The FHA’s Underwriting Manual, first published in 1936, quickly standardized appraisal practices nationwide and became the blueprint for metropolitan growth for a generation. In addition to requiring segregation by race, the FHA marked out entire neighborhoods as ineligible for federal insurance, thus denying loans to most African-American communities—a practice that came to be known as redlining. The Amsterdam News quoted extensively from Section 233 of the Manual, which was especially egregious:

The Valuator should investigate areas surrounding the location to determine whether or not incompatible racial and social groups are present, to the end that an intelligent prediction may be made regarding the possibility or probability of the location being invaded by such groups.
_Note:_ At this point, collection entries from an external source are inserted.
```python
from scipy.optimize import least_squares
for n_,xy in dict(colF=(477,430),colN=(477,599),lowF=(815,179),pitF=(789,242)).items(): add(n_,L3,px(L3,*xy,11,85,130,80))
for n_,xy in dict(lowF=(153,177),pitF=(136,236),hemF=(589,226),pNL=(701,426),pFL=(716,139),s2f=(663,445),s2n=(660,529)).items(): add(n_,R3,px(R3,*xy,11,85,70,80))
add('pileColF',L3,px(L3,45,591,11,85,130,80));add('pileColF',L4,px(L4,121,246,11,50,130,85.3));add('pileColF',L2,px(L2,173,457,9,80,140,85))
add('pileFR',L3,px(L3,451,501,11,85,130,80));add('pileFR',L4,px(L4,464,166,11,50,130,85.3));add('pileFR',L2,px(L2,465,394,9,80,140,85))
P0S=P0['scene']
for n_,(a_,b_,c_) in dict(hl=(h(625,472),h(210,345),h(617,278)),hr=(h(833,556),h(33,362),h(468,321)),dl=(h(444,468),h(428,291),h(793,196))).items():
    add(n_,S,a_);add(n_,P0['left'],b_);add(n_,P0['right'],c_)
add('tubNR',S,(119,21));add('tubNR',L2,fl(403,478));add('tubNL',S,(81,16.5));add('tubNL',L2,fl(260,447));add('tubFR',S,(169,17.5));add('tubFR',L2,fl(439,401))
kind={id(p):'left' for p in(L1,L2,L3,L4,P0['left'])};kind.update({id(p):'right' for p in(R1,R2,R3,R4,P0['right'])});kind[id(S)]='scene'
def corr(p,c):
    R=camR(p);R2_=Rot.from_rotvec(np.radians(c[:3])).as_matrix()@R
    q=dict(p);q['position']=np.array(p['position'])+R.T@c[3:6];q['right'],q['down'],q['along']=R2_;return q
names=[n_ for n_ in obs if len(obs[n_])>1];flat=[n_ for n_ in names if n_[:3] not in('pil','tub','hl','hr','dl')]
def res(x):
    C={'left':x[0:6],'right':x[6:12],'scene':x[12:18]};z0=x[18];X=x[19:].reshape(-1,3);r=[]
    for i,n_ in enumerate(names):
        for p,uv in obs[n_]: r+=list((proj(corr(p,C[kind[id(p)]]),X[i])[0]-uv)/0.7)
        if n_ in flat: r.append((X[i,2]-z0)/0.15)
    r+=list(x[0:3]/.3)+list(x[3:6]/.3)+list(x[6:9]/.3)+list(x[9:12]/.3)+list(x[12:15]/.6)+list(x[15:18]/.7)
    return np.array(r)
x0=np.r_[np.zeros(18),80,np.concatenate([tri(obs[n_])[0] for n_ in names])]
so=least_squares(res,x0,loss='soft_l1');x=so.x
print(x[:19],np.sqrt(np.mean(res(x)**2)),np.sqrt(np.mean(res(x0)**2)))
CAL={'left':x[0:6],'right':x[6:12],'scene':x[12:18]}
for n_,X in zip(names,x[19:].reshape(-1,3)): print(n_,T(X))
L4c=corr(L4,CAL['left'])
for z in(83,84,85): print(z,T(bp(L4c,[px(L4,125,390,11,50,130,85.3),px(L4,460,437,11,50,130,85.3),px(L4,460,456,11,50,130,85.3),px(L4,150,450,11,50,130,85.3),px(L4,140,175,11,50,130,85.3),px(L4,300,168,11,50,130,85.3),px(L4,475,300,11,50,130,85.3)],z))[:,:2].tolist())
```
If a neighborhood is to retain stability it is necessary that properties shall continue to be occupied by the same social and racial classes.

A change in social or racial occupancy generally leads to instability and a reduction in values. The protection offered against adverse changes should be found adequate before a high rating is given to this feature. Once the character of a neighborhood has been established it is usually impossible to induce a higher social class than those already in the neighborhood to purchase and occupy properties in its various locations.

In other words, federal underwriters assumed that mixed-race neighborhoods were economically unstable. Racial integration, they believed, would lead inexorably to diminishing property values. Thus, William Brandon, Elizabeth Wardell, George Briggs, and Major Peterson were all denied mortgage insurance because the location where they sought to purchase or build homes had been marked out as a “cushion” area—a “no man’s land” designed as a bulwark against racial integration. Those locked out of the generous federal subsidies were forced to take out more expensive—and more treacherous—forms of credit in order to buy a home.

All across the country, the black press lambasted the revelations from the Manual. Three thousand miles away, the Los Angeles Sentinel published a searing editorial titled, “Ghettos, American Style.” Before the full horror of the Nazi regime became widely known, the Sentinel editors emphasized parallels between Nazism and race prejudice in the United States: “Fair minded Americans who have been protesting Hitler’s despicable plan to herd German Jews into ghettos will be surprised to learn that their own government has been busy planning ghettos for American Negroes through the Federal Housing Authority [sic].” “The American plan lacks the forthright and brutal frankness of Hitler’s plan,” they alleged, “but in the long run it is calculated to be as effective” (click to view PDF).

Notwithstanding their persistent efforts, the NAACP’s campaign against federal redlining only began to yield results after the Second World War. In 1947, the FHA finally acquiesced to the demands of civil rights lobbyists and removed all explicit references to race from the Underwriting Manual. Explicit racial segregation was not made illegal, though, until the Civil Rights Act of 1968 (also known as the Fair Housing Act).

The questions raised at the end of the Sentinel editorial are worth reflecting upon today: “Here is an issue that ought to call forth a vehement protest from every person who has condemned Hitler. But will it?”

For more on the racial proscriptions built into home mortgage programs, see David M. P. Freund, Colored Property: State Policy and White Racial Politics in Suburban America (Chicago: University of Chicago Press, 2007) and Ira Katznelson, When Affirmative Action Was White: An Untold History of Racial Inequality in Twentieth-Century America (New York: W.W. Norton, 2005).

On the NAACP’s campaign against residential segregation, see Arnold R. Hirsch, “‘Containment’ on the Home Front: Race and Federal Housing Policy from the New Deal to the Cold War,” Journal of Urban History 26.2 (2000): 158-189 and Louis Lee Woods, “Almost ‘no Negro Veteran … Could Get a Loan’: African Americans, the GI bill, and the NAACP Campaign against Residential Segregation, 1917–1960,” Journal of African American History 98.3 (2013): 392-417.